L’importance que nous accordons aux traces que nous laissons derrière nous a décuplé avec notre présence sur les plateformes numériques. Elles sont associées ici à des formes de trahison de soi, là à une possible surveillance massive, là encore à une attestation d’une vie numérique étrangère à notre soi réel… Pourtant, les travaux sur l’identité numérique illustrent avec force que le visage qui se dessine sur ces plateformes n’est pas si distinct de notre identité sociale ni différemment constitué. Nos traces n’y sont que plus généralisées et plus imperceptibles. La vie hors du numérique (ou avant le numérique) n’est pas dénuée de ces inscriptions persistantes dans le réel. Ce sont des témoignages, furtifs et variablement contextualisés, de nos agirs, de nos interactions, de notre parcours — personnel, familial, professionnel, communautaire. Or ces traces, vectrices de mémoire, sont parfois tout ce qui nous reste de certaines personnes.
Dans Frail Sister (2018), un livre d’artiste croisé avec une biographie semi-imaginaire, Karen Green propose de reconstruire, par la fiction, la vie de sa tante Constance, une femme qui a bourlingué dans les milieux du divertissement (dans l’USO [United Service Organizations] en Europe, pendant la Deuxième Guerre mondiale, puis à New York), avant de s’évanouir mystérieusement. De rares éléments ont échappé à la disparition — quelques photos, des lettres — que l’auteure récupère et augmente avec nombre de photos (véritables) d’archives de cette époque et d’objets disparates (lettres, programmes, partitions de musique).
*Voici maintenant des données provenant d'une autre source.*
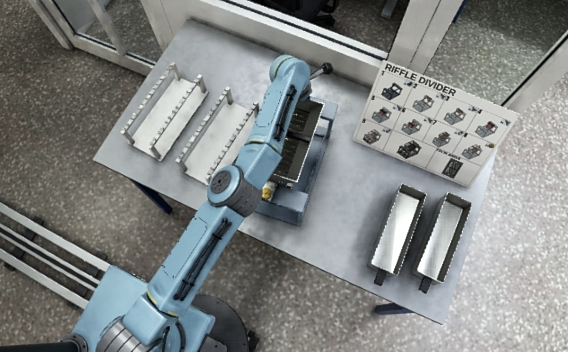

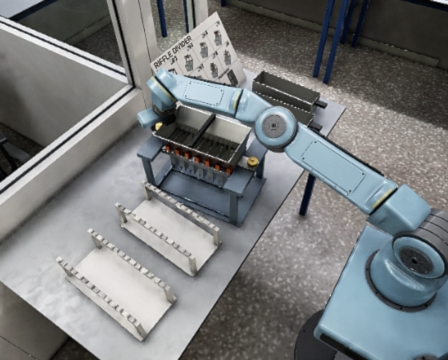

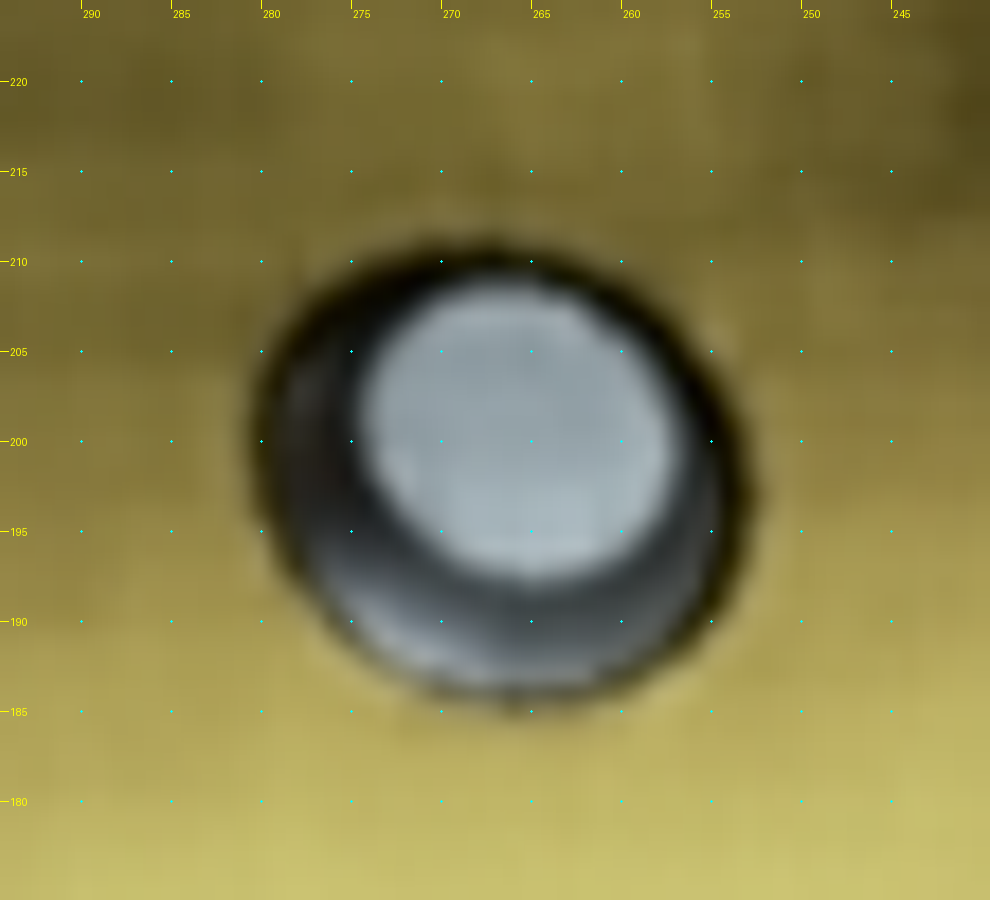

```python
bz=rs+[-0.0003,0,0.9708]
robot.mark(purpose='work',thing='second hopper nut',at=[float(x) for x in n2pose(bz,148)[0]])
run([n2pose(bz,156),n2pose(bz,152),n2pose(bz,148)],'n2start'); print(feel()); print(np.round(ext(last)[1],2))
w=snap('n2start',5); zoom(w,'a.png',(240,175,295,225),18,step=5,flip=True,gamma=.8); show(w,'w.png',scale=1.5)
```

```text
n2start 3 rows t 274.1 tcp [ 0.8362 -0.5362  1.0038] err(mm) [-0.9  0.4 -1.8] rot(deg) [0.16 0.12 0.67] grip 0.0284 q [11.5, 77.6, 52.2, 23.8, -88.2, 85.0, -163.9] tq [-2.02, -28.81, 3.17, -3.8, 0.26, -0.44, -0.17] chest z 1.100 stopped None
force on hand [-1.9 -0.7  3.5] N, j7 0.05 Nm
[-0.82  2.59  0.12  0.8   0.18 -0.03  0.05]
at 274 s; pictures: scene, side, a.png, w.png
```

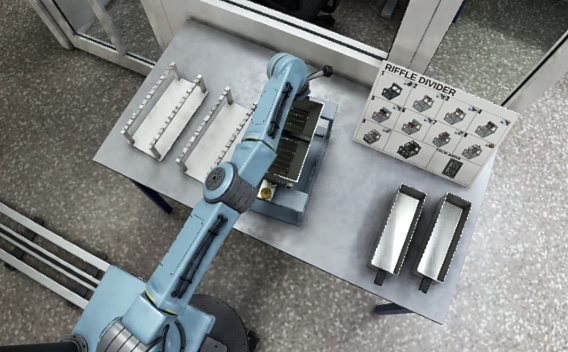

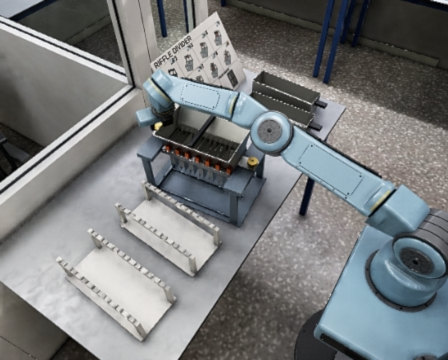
Pour raconter cette vie reconstituée, elle superpose aux images, tel un palimpseste, une frénétique narration maladroitement dactylographiée, créant des pièces détachées à décoder et à réassembler par une lecture qui tient de l’enquête.
La matérialité de ces archives est célébrée par l’ouvrage : toutes les pages les mettent en scène, les documents y occupent tout l’espace ou sont bordés par un cadre blanc. Ce livre constitue une forme de curation documentaire où l’éditorialisation prédomine : la sélection des pièces s’accompagne d’une réécriture concrète. Les artefacts (« art made of selected facts », comme le dit bien Elaine Sexton [2018]) sont intensément manipulés : outre cette trame dactylographiée, des interventions diverses modifient les archives — du ruban adhésif, de la peinture, des découpes, des superpositions, des brûlures, des annotations, etc. Mais cette célébration est trompeuse : la dimension visuelle n’est pas une simple transposition d’un mode d’attestation du réel, mais un « geste médié par la saisie esthétisante » (Audet et Fugère, 2018) qui détache l’objet, l’archive de son contexte et qui l’inscrit dans un environnement discursif singulier, dans une fiction distincte. La médialité surinvestie de Frail Sister, commune dans la pratique artistique du collage, entre ici étonnamment en écho avec les usages des cultures numériques, où de tels déplacements (médiatiques autant que sémantiques) sont légion.
L’idée de déplacement n’est ni innocente ni gratuite. L’ouvrage de Green est profondément marqué par la thématique de la disparition, de l’effacement de la mémoire — la mémoire des femmes, qui plus est, elles qui, hier comme aujourd’hui, luttent sans relâche contre l’ignorance, le mépris et l’oubli. Le recours à ces transpositions, à ces réactualisations participe étroitement de la logique de persistance des données mise en pratique par les œuvres en contexte numérique afin de combattre l’obsolescence ou la perte (Kevin Kelly disait de la copie qu’il s’agissait du mode de sauvegarde le plus sécuritaire [2008]). La proposition de Karen Green, entre art et médialité, s’inscrit avec intelligence et sensibilité dans cette démarche visant à contrer l’effacement et l’oubli du destin des femmes.